The Separation Capacity of Random Neural Networks

TL;DR

This paper provides a theoretical analysis of the separation capacity of random neural networks, showing that with enough neurons, they can linearly separate classes based on geometric data properties, overcoming high-dimensional challenges.

Contribution

It introduces an explicit link between the number of neurons needed and the geometric complexity of data, advancing understanding of random neural networks' separation abilities.

Findings

Random two-layer ReLU networks can linearly separate classes with high probability.

The required number of neurons depends on data geometry and mutual complexity.

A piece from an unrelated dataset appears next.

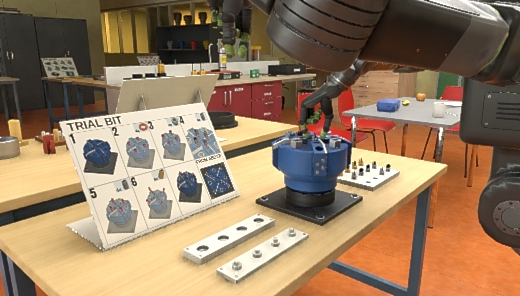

The approach overcomes the curse of dimensionality in low-complexity data scenarios.

Abstract

Neural networks with random weights appear in a variety of machine learning applications, most prominently as the initialization of many deep learning algorithms and as a computationally cheap alternative to fully learned neural networks. In the present article, we enhance the theoretical understanding of random neural networks by addressing the following data separation problem: under what conditions can a random neural network make two classes $\mathcal{X}^-, \mathcal{X}^+ \subset \mathbb{R}^d$ (with positive distance) linearly separable? We show that a sufficiently large two-layer ReLU-network with standard Gaussian weights and uniformly distributed biases can solve this problem with high probability. Crucially, the number of required neurons is explicitly linked to geometric properties of the underlying sets $\mathcal{X}^-, \mathcal{X}^+$ and their mutual arrangement. This instance-specific viewpoint allows us to overcome the usual curse of dimensionality (exponential width of the layers) in non-pathological situations where the data carries low-complexity structure. We quantify the relevant structure of the data in terms of a novel notion of mutual complexity (based on a localized version of Gaussian mean width), which leads to sound and informative separation guarantees. We connect our result with related lines of work on approximation, memorization, and generalization.